Doch "freiwillig" mehr arbeitende Lohnabhängige können diese gesetzliche Maximalgrenze für Überstunden zukünftig auch überschreiten, was bisher unzulässig war. Die einzigen legalen Grenzen sind dann noch die Vorschriften, wonach abhängig Beschäftigte höchstens 48 Stunden (oder in begründeten Ausnahmefällen vorübergehend 60 Stunden) pro Woche arbeiten
dürfen. Ferner entfällt der bisher obligatorische Freizeitausgleich: Die auf einem "Zeitsparkonto" (Compte épargne-temps, CET) registrierten Überstunden können künftig auch ausbezahlt statt durch Freizeit ausgeglichen werden; dasselbe gilt für bis zu zwei Urlaubswochen pro Jahr. Und bestand bisher eine Obergrenze von 5 Jahren, binnen derer das Zeitkonto geleert werden
musste, so kann es zukünftig auf unbestimmte Zeit hin aufgefüllt werden.

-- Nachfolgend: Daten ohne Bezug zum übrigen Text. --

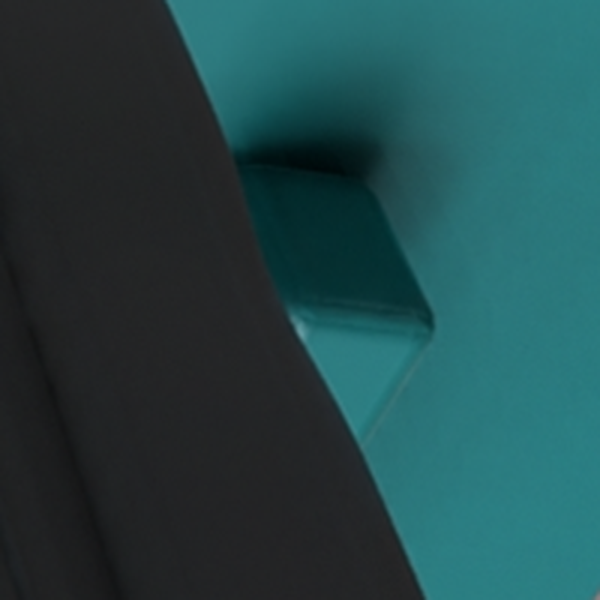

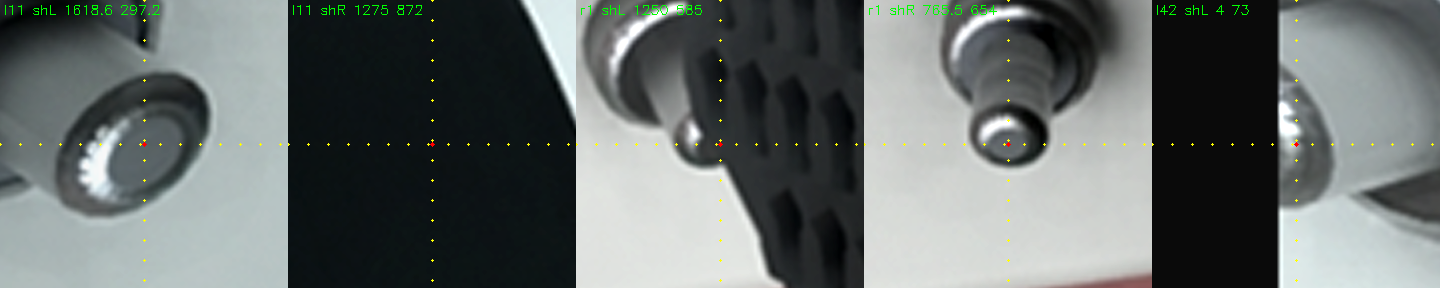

Um die Zukunft ihres Arbeitsplatzes oder um die Höhe ihrer späteren Rente fürchtende Lohnabhängige können es also über etliche Jahre hin auffüllen, das Geld wird vom Unternehmen angespart. Was passiert, falls der Betrieb dann pleite geht, dürfte zukünftig noch ein haariges Problem darstellen.

Wie geht es weiter?

Welche möglichen Konsequenzen die derzeitigen Auseinandersetzungen und Proteste haben werden, ist im Moment noch nicht abzusehen. Premierminister Jean-Pierre Raffarin hat in den Tagen nach dem 5. Februar verkündet, 400.000 bis 500.000 Demonstranten seien nicht so wichtig, und die Protestzüge gehörten eben zum Ritual der Gewerkschaften; eine funktionierende "soziale
Demokratie" könne damit leben, ergo zur Tagesordnung übergehen.

Allerdings genügten bereits 100.000 demonstrierende SchülerInnen der Oberstufen eine Woche später, um die von Bildungsminister François Fillon geplante Abiturreform zu Fall zu bringen. Ein hoher Beamter des Pariser Bildungsministeriums wurde in der französischen Presse mit den warnenden Worten zitiert: "Schüler und Studenten sind wie Zahnpasta. Wenn sie einmal
aus der Tube entwischt sind, bekommt man sie nicht wieder hinein." Die am Dienstag dieser Woche (15. Februar) vom Parlament beratene Fassung der neuen Schulgesetze enthalten zwar immer noch mehrere Bestimmungen, die von Schülerverbanden wie Lehrergewerkschaften bekämpft wird, wie den Abbau von fast 4.000 Lehrerstellen im kommenden Herbst. Aber die heikle Reform des
Abiturs, mit der Streichung von ("zu teuren") Fächeroptionen und der Abschaffung des Zentralabiturs, wurde vorläufig zurückgezogen ­ auf Anordnung von Präsident Chirac persönlich, der eine unkontrollierbare Dynamik der Schülerproteste fürchtete.

Vielleicht sollten auch die abhängig Beschäftigten sich öfter "wie Zahnpasta" verhalten.